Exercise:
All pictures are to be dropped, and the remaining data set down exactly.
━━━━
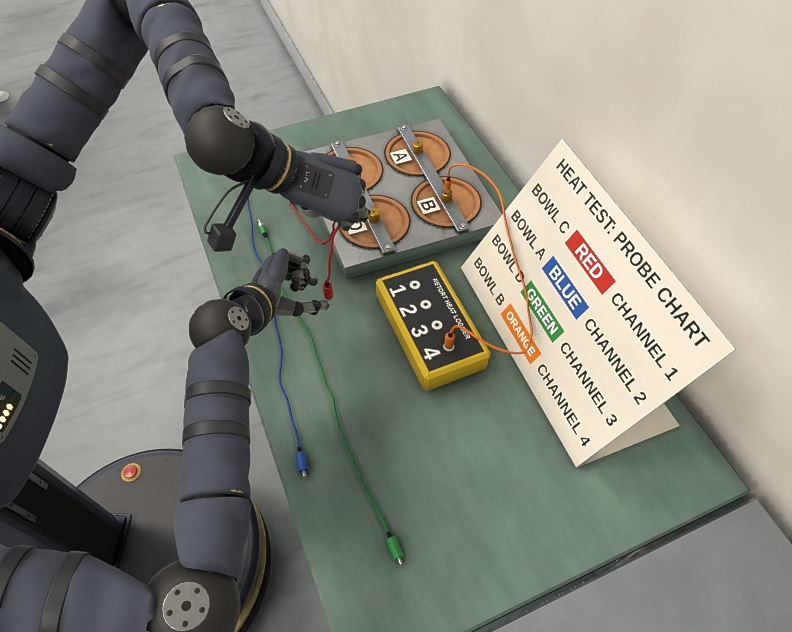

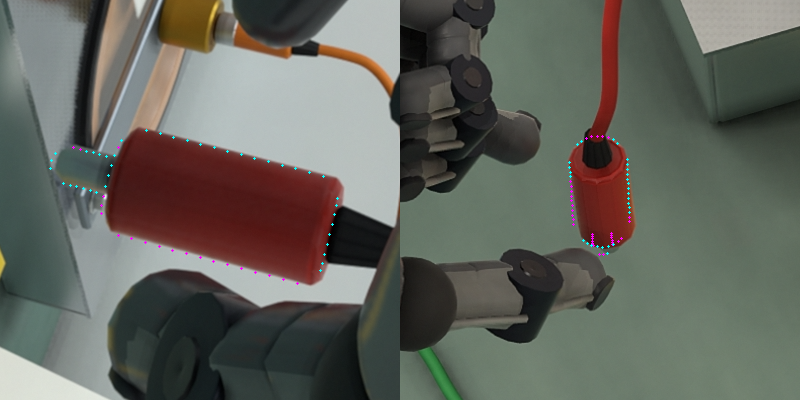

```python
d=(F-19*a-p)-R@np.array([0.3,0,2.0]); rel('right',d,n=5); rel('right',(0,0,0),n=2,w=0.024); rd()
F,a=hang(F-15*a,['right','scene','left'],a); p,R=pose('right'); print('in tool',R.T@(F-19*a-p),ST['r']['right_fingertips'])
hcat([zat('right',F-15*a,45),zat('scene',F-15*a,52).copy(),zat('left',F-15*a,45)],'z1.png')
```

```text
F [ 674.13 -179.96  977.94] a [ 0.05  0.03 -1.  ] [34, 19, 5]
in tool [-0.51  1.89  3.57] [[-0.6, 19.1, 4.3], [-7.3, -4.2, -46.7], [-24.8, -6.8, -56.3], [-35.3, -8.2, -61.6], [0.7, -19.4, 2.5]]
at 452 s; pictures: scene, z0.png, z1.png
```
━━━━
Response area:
```python
d=(F-19*a-p)-R@np.array([0.3,0,2.0]); rel('right',d,n=5); rel('right',(0,0,0),n=2,w=0.024); rd()
F,a=hang(F-15*a,['right','scene','left'],a); p,R=pose('right'); print('in tool',R.T@(F-19*a-p),ST['r']['right_fingertips'])
hcat([zat('right',F-15*a,45),zat('scene',F-15*a,52).copy(),zat('left',F-15*a,45)],'z1.png')
```

```text
F [ 674.13 -179.96  977.94] a [ 0.05  0.03 -1.  ] [34, 19, 5]
in tool [-0.51  1.89  3.57] [[-0.6, 19.1, 4.3], [-7.3, -4.2, -46.7], [-24.8, -6.8, -56.3], [-35.3, -8.2, -61.6], [0.7, -19.4, 2.5]]
at 452 s; pictures: scene, z0.png, z1.png
```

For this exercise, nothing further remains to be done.